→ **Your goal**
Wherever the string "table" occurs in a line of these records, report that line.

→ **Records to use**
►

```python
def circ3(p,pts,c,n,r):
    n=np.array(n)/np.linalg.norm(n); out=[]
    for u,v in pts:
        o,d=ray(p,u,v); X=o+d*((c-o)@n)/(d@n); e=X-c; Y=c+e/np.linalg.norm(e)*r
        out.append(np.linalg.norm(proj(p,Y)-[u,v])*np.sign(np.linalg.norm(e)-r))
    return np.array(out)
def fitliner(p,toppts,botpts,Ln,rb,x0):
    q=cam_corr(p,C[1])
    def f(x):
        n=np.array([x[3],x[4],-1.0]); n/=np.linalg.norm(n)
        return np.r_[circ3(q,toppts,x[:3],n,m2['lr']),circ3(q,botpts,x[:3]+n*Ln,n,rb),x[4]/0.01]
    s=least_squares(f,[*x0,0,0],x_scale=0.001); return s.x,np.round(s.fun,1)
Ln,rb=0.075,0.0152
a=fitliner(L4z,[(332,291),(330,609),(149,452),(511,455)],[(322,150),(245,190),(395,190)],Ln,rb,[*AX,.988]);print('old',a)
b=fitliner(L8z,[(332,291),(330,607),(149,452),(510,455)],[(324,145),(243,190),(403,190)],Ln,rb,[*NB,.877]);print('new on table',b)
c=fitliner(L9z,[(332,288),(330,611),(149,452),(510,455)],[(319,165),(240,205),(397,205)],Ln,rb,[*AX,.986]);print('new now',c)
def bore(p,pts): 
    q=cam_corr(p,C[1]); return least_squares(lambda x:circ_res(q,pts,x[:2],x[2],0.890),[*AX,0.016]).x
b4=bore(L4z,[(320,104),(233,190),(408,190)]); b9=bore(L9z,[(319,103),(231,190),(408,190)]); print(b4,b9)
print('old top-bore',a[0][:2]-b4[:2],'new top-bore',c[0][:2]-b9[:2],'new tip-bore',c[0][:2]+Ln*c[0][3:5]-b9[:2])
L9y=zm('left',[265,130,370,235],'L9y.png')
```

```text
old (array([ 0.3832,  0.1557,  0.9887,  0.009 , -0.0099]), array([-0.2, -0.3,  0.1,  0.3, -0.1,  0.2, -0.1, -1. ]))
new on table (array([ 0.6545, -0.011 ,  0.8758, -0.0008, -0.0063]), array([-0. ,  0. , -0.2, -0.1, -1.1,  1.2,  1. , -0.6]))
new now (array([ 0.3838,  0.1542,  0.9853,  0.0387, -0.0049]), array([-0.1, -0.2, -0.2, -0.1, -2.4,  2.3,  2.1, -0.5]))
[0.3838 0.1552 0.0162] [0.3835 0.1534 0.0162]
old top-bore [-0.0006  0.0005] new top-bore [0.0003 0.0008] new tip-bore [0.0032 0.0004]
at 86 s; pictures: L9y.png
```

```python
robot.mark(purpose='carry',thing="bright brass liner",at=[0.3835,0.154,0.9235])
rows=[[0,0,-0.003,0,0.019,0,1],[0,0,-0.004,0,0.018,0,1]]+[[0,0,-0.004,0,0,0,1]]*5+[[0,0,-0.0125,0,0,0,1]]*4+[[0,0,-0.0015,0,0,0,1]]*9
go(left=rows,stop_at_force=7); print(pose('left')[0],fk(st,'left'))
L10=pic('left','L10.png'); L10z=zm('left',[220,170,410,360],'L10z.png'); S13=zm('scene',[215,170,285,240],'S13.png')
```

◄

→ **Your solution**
b=fitliner(L8z,[(332,291),(330,607),(149,452),(510,455)],[(324,145),(243,190),(403,190)],Ln,rb,[*NB,.877]);print('new on table',b)
new on table (array([ 0.6545, -0.011 ,  0.8758, -0.0008, -0.0063]), array([-0. ,  0. , -0.2, -0.1, -1.1,  1.2,  1. , -0.6]))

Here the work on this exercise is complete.